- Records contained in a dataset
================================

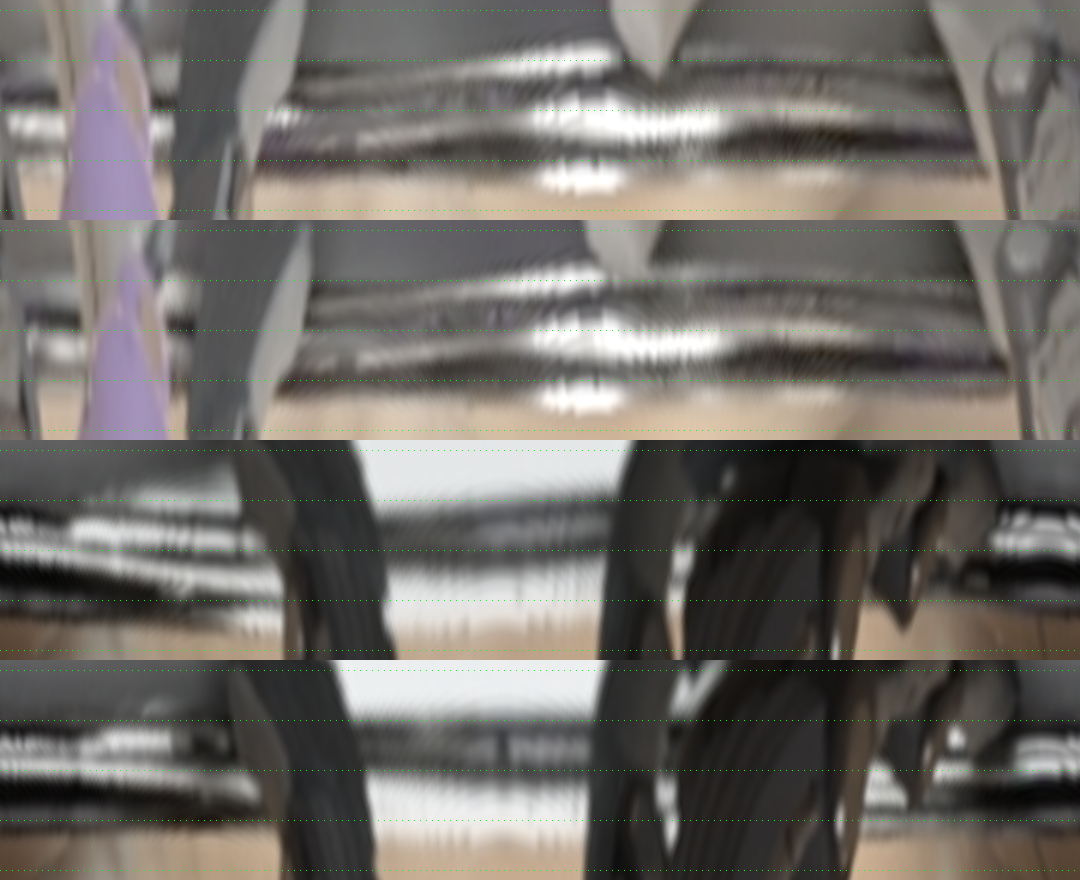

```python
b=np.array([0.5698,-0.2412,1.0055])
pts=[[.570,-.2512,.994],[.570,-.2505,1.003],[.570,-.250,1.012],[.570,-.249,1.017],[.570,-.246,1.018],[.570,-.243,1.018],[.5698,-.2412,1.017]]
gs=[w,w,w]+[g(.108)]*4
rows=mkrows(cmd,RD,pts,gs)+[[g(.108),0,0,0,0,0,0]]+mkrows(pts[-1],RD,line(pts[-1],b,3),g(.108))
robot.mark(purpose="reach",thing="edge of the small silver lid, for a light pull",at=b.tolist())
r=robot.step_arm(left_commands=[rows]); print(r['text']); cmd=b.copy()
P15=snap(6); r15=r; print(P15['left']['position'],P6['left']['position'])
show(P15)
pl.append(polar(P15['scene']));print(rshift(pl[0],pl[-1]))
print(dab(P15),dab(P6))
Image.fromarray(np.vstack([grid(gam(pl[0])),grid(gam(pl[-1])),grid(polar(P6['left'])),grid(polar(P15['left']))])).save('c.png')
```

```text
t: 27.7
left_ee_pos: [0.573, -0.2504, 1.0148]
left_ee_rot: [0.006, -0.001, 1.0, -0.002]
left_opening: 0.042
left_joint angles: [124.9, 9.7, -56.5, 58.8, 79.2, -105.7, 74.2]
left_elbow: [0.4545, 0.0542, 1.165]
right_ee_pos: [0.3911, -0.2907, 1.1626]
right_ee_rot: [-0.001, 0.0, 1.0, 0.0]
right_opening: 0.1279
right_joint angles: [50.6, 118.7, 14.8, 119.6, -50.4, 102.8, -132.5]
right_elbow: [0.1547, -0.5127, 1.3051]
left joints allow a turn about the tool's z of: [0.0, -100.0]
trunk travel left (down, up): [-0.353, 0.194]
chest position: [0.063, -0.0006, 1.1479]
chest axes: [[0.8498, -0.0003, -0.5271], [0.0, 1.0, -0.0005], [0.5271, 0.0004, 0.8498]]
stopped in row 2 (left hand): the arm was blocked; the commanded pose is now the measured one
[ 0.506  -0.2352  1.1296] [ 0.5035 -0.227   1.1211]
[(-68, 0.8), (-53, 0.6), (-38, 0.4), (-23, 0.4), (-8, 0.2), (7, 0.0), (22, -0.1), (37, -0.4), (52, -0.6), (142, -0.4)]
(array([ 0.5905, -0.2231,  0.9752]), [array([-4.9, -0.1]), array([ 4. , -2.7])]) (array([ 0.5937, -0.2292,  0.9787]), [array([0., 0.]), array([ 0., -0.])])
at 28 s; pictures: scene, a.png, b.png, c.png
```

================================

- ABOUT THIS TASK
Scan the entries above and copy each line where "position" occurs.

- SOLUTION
P15=snap(6); r15=r; print(P15['left']['position'],P6['left']['position'])
chest position: [0.063, -0.0006, 1.1479]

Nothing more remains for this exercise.